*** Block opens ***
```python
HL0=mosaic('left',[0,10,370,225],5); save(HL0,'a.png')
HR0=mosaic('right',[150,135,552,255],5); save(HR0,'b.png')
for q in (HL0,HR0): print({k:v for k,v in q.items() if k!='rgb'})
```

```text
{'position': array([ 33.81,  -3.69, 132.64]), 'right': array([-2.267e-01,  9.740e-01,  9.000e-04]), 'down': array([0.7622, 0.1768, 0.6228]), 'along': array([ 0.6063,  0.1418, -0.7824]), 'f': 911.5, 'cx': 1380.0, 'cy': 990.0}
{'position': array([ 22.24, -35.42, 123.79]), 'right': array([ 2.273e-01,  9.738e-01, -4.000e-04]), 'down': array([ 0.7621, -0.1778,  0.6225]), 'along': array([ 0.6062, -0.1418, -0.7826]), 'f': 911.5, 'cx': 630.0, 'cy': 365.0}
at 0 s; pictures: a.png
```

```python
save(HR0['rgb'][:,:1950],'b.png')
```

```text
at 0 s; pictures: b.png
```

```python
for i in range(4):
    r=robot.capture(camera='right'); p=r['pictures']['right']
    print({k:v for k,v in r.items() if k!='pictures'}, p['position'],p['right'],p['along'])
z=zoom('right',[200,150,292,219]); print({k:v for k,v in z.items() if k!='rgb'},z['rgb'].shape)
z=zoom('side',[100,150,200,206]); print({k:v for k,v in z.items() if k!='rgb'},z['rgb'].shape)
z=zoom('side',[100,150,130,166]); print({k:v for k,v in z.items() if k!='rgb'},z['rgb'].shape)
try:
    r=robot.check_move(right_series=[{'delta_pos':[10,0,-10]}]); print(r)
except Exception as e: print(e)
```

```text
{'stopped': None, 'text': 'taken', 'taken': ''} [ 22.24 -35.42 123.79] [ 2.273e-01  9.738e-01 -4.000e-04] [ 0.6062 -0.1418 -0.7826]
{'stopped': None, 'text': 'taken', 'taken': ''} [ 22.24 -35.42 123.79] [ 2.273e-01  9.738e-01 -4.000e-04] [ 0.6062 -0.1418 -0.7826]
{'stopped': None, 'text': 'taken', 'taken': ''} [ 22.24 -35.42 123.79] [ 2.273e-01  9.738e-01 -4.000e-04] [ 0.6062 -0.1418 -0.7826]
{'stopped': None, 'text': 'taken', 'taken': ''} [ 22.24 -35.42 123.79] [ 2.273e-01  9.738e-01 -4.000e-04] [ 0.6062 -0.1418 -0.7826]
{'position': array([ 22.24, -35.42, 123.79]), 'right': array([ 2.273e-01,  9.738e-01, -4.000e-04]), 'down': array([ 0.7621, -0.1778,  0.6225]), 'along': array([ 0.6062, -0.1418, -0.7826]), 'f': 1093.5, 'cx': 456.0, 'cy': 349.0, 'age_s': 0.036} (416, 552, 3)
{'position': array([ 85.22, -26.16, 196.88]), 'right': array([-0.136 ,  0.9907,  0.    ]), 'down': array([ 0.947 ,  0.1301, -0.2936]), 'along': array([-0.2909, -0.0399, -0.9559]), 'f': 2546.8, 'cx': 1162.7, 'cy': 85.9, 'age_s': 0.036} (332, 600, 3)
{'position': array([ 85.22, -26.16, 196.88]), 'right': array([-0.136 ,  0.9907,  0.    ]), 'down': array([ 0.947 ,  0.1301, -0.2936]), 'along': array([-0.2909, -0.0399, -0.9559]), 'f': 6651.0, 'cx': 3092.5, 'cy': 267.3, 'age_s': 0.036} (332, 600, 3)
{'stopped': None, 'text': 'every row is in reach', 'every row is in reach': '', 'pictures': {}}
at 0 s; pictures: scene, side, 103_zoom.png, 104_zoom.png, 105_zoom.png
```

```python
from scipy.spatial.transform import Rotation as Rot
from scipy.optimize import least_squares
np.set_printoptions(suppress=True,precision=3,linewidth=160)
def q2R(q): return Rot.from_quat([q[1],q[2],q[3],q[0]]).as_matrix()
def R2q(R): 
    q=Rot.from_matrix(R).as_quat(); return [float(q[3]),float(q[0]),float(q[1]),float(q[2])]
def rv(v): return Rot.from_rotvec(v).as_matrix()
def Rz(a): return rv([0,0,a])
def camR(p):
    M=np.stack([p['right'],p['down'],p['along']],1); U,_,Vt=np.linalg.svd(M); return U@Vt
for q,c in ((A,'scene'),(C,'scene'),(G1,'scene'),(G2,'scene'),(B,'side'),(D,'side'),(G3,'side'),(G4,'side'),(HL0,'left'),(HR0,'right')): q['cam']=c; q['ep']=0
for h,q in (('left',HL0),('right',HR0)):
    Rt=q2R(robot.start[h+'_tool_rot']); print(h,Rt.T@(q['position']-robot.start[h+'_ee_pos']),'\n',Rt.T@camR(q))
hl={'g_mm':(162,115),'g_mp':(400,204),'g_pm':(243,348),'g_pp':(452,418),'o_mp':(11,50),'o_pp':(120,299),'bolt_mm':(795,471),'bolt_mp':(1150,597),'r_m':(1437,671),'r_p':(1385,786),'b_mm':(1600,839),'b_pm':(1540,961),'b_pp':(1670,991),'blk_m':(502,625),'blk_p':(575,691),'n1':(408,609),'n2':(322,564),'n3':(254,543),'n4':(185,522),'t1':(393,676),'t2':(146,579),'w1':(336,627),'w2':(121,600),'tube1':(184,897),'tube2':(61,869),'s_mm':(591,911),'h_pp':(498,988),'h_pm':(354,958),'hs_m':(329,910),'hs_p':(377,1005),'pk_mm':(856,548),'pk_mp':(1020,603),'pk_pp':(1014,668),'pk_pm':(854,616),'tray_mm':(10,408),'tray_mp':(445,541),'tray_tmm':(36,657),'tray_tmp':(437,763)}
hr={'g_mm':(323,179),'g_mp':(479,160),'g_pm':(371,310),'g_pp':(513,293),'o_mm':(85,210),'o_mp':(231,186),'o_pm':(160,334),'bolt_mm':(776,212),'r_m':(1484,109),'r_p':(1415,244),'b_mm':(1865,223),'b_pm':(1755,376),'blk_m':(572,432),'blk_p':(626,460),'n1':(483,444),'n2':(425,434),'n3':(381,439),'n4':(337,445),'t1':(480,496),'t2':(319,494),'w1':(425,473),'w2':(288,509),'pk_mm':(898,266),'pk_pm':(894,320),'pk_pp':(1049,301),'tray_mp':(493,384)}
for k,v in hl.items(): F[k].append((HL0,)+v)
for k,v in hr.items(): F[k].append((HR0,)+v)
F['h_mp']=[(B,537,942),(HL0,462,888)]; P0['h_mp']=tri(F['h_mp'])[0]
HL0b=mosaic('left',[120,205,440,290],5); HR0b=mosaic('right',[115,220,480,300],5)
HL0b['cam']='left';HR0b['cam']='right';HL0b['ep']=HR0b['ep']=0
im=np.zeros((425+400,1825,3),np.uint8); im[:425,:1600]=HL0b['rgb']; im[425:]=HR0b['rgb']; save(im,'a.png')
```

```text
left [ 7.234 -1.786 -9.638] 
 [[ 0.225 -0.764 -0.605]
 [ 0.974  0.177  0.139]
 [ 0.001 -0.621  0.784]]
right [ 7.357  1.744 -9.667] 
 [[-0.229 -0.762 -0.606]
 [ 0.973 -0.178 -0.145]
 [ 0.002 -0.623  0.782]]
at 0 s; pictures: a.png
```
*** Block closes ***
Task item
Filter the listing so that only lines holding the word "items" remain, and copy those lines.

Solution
for q in (HL0,HR0): print({k:v for k,v in q.items() if k!='rgb'})
    print({k:v for k,v in r.items() if k!='pictures'}, p['position'],p['right'],p['along'])
z=zoom('right',[200,150,292,219]); print({k:v for k,v in z.items() if k!='rgb'},z['rgb'].shape)
z=zoom('side',[100,150,200,206]); print({k:v for k,v in z.items() if k!='rgb'},z['rgb'].shape)
z=zoom('side',[100,150,130,166]); print({k:v for k,v in z.items() if k!='rgb'},z['rgb'].shape)
for k,v in hl.items(): F[k].append((HL0,)+v)
for k,v in hr.items(): F[k].append((HR0,)+v)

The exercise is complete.